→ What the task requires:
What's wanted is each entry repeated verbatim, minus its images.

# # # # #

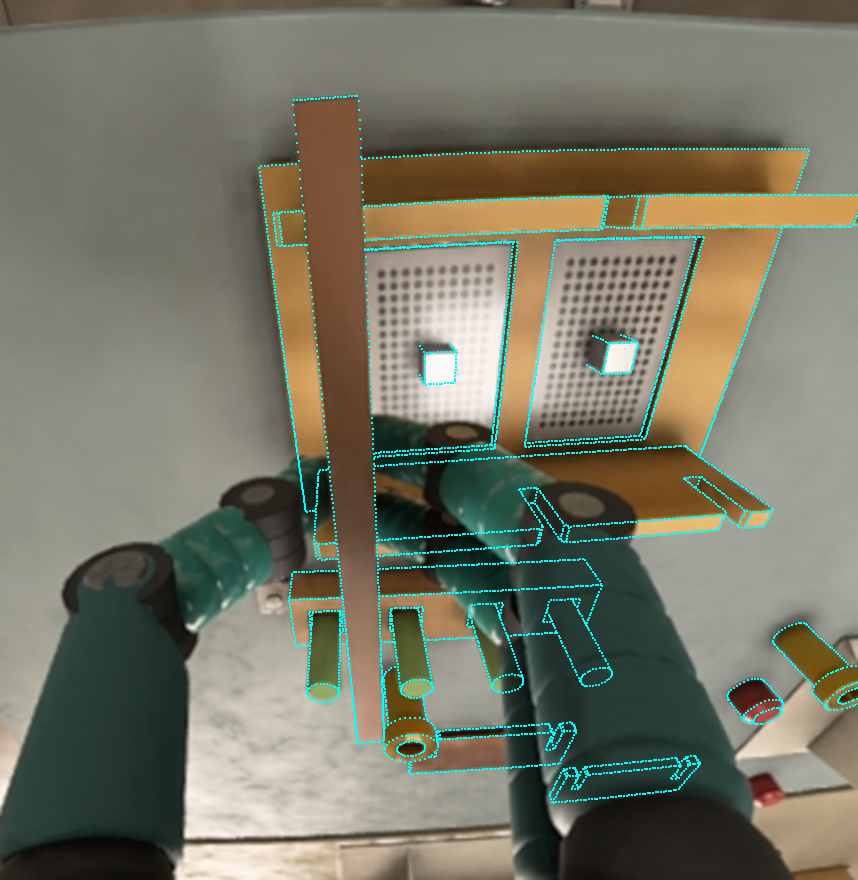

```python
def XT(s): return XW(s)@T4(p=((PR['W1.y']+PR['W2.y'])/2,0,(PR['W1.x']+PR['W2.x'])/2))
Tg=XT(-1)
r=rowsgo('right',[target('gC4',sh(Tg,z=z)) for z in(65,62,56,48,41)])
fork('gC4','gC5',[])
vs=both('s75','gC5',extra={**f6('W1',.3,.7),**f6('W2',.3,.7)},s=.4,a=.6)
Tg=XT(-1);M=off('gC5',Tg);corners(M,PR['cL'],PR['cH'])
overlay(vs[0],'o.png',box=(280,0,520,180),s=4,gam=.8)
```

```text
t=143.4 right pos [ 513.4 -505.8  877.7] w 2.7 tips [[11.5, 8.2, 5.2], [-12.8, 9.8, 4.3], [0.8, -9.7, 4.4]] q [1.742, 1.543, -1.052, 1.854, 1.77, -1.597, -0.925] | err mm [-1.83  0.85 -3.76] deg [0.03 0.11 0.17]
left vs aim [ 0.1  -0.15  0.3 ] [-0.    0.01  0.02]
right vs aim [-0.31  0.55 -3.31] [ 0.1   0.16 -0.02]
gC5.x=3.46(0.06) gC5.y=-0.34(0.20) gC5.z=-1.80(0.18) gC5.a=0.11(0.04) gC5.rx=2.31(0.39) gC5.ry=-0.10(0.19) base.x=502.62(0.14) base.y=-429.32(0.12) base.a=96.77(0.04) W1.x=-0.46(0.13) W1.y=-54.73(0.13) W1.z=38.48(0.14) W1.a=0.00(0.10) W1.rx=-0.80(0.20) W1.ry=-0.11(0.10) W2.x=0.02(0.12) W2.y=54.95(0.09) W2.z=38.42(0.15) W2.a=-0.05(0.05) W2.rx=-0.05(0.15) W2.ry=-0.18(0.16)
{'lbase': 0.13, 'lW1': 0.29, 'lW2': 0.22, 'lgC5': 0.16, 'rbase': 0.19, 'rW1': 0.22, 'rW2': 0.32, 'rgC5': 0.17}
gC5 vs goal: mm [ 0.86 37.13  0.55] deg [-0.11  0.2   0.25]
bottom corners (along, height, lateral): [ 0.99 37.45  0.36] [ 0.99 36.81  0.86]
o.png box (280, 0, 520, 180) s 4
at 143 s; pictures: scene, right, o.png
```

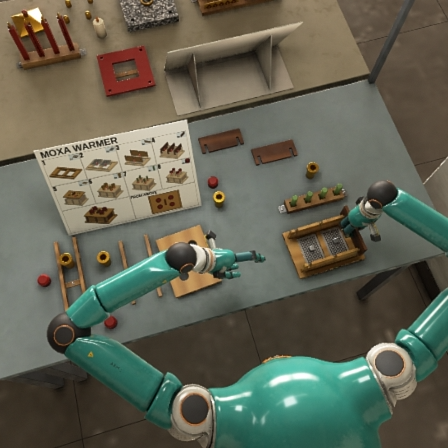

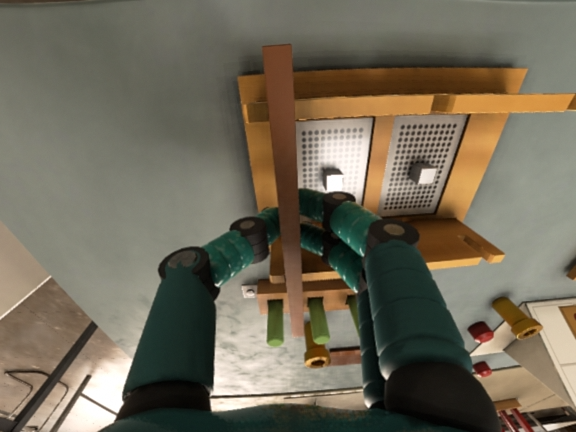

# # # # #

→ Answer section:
```python
def XT(s): return XW(s)@T4(p=((PR['W1.y']+PR['W2.y'])/2,0,(PR['W1.x']+PR['W2.x'])/2))
Tg=XT(-1)
r=rowsgo('right',[target('gC4',sh(Tg,z=z)) for z in(65,62,56,48,41)])
fork('gC4','gC5',[])
vs=both('s75','gC5',extra={**f6('W1',.3,.7),**f6('W2',.3,.7)},s=.4,a=.6)
Tg=XT(-1);M=off('gC5',Tg);corners(M,PR['cL'],PR['cH'])
overlay(vs[0],'o.png',box=(280,0,520,180),s=4,gam=.8)
```

```text
t=143.4 right pos [ 513.4 -505.8  877.7] w 2.7 tips [[11.5, 8.2, 5.2], [-12.8, 9.8, 4.3], [0.8, -9.7, 4.4]] q [1.742, 1.543, -1.052, 1.854, 1.77, -1.597, -0.925] | err mm [-1.83  0.85 -3.76] deg [0.03 0.11 0.17]
left vs aim [ 0.1  -0.15  0.3 ] [-0.    0.01  0.02]
right vs aim [-0.31  0.55 -3.31] [ 0.1   0.16 -0.02]
gC5.x=3.46(0.06) gC5.y=-0.34(0.20) gC5.z=-1.80(0.18) gC5.a=0.11(0.04) gC5.rx=2.31(0.39) gC5.ry=-0.10(0.19) base.x=502.62(0.14) base.y=-429.32(0.12) base.a=96.77(0.04) W1.x=-0.46(0.13) W1.y=-54.73(0.13) W1.z=38.48(0.14) W1.a=0.00(0.10) W1.rx=-0.80(0.20) W1.ry=-0.11(0.10) W2.x=0.02(0.12) W2.y=54.95(0.09) W2.z=38.42(0.15) W2.a=-0.05(0.05) W2.rx=-0.05(0.15) W2.ry=-0.18(0.16)
{'lbase': 0.13, 'lW1': 0.29, 'lW2': 0.22, 'lgC5': 0.16, 'rbase': 0.19, 'rW1': 0.22, 'rW2': 0.32, 'rgC5': 0.17}
gC5 vs goal: mm [ 0.86 37.13  0.55] deg [-0.11  0.2   0.25]
bottom corners (along, height, lateral): [ 0.99 37.45  0.36] [ 0.99 36.81  0.86]
o.png box (280, 0, 520, 180) s 4
at 143 s; pictures: scene, right, o.png
```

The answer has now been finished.